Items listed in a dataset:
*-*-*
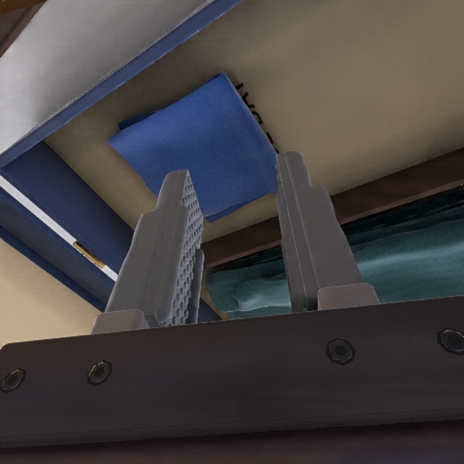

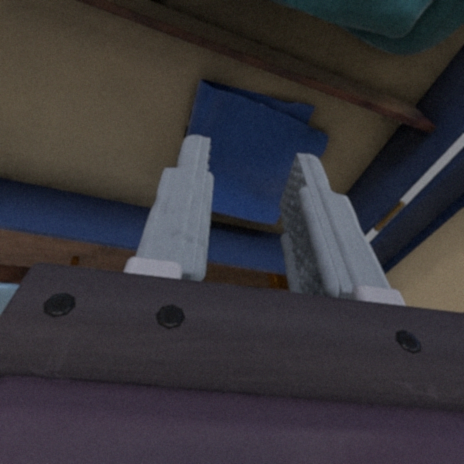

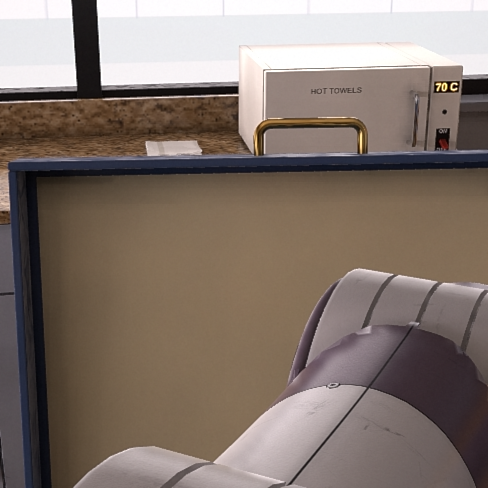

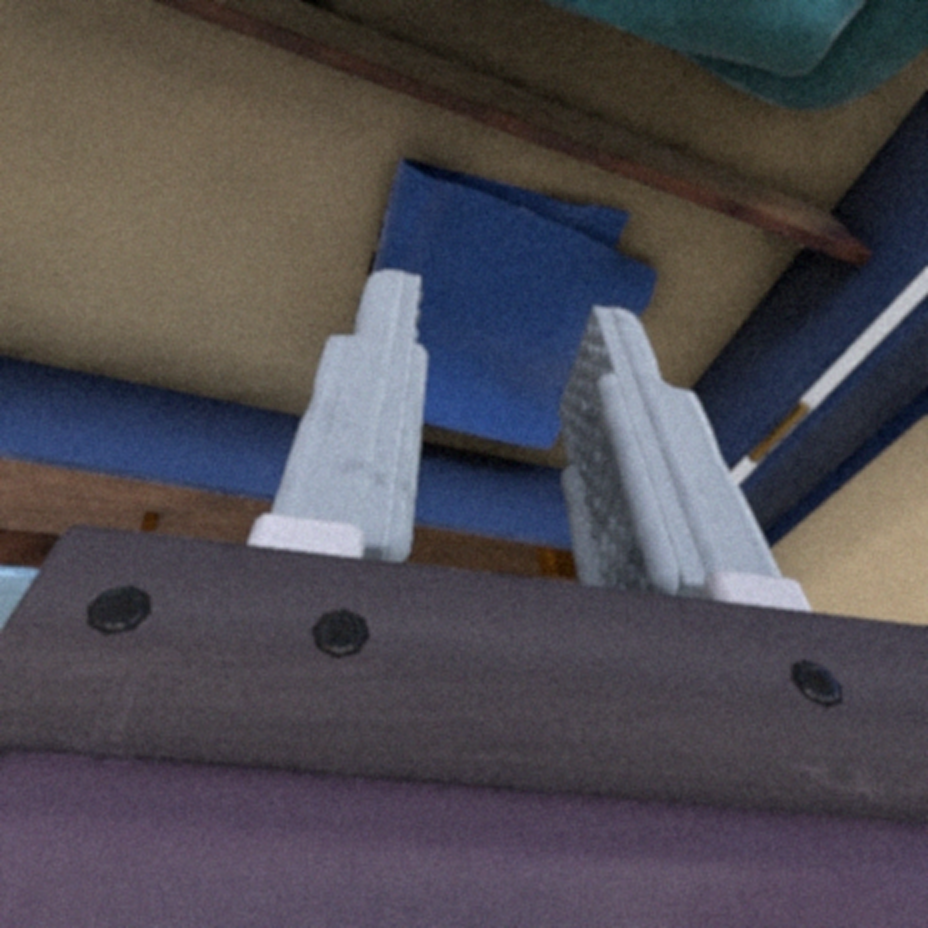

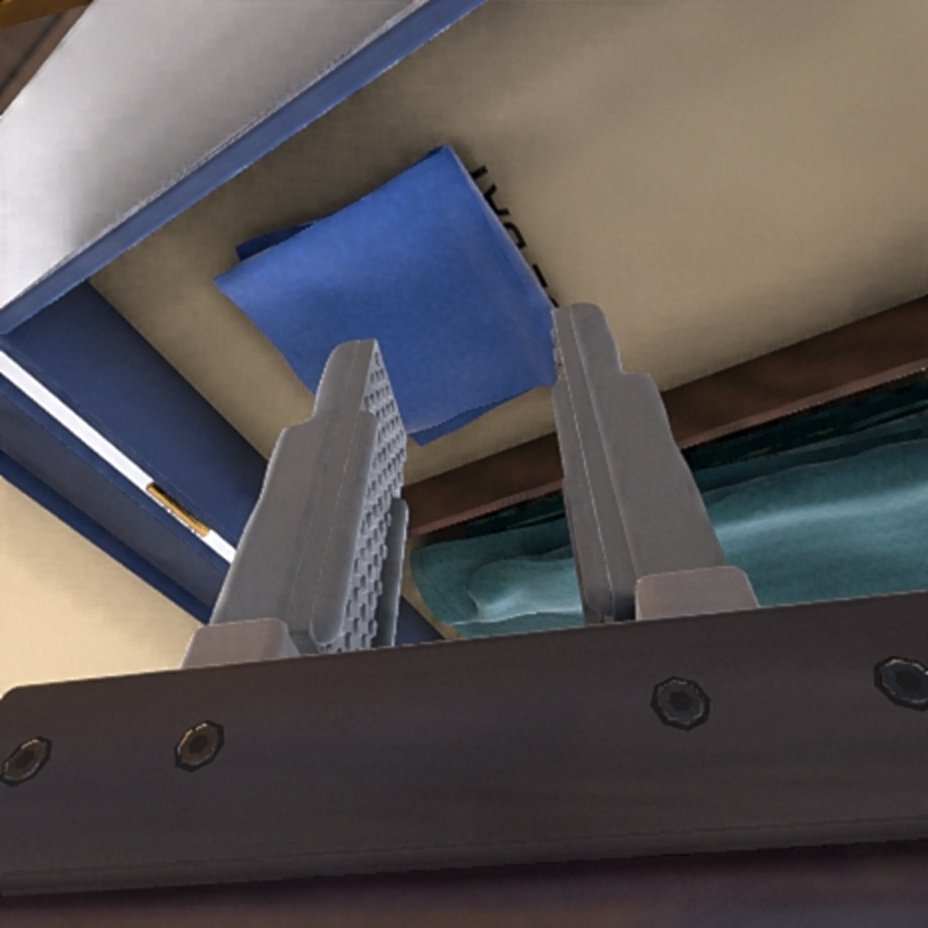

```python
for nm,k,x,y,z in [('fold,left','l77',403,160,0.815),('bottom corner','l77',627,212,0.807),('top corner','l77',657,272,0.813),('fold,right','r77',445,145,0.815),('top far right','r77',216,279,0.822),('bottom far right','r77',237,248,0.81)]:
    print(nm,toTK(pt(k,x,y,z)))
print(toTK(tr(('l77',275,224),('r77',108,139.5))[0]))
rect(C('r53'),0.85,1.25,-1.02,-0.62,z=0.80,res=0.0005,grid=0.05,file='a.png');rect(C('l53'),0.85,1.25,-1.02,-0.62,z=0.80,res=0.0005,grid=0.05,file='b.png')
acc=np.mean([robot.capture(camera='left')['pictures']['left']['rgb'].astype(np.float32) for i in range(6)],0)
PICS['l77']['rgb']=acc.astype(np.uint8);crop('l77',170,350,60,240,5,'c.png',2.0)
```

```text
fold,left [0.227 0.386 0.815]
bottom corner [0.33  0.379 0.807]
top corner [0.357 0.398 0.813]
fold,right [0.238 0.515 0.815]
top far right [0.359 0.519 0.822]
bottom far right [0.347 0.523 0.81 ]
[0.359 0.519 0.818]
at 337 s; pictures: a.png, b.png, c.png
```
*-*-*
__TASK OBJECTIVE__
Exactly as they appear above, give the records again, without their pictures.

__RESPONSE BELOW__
```python
for nm,k,x,y,z in [('fold,left','l77',403,160,0.815),('bottom corner','l77',627,212,0.807),('top corner','l77',657,272,0.813),('fold,right','r77',445,145,0.815),('top far right','r77',216,279,0.822),('bottom far right','r77',237,248,0.81)]:
    print(nm,toTK(pt(k,x,y,z)))
print(toTK(tr(('l77',275,224),('r77',108,139.5))[0]))
rect(C('r53'),0.85,1.25,-1.02,-0.62,z=0.80,res=0.0005,grid=0.05,file='a.png');rect(C('l53'),0.85,1.25,-1.02,-0.62,z=0.80,res=0.0005,grid=0.05,file='b.png')
acc=np.mean([robot.capture(camera='left')['pictures']['left']['rgb'].astype(np.float32) for i in range(6)],0)
PICS['l77']['rgb']=acc.astype(np.uint8);crop('l77',170,350,60,240,5,'c.png',2.0)
```

```text
fold,left [0.227 0.386 0.815]
bottom corner [0.33  0.379 0.807]
top corner [0.357 0.398 0.813]
fold,right [0.238 0.515 0.815]
top far right [0.359 0.519 0.822]
bottom far right [0.347 0.523 0.81 ]
[0.359 0.519 0.818]
at 337 s; pictures: a.png, b.png, c.png
```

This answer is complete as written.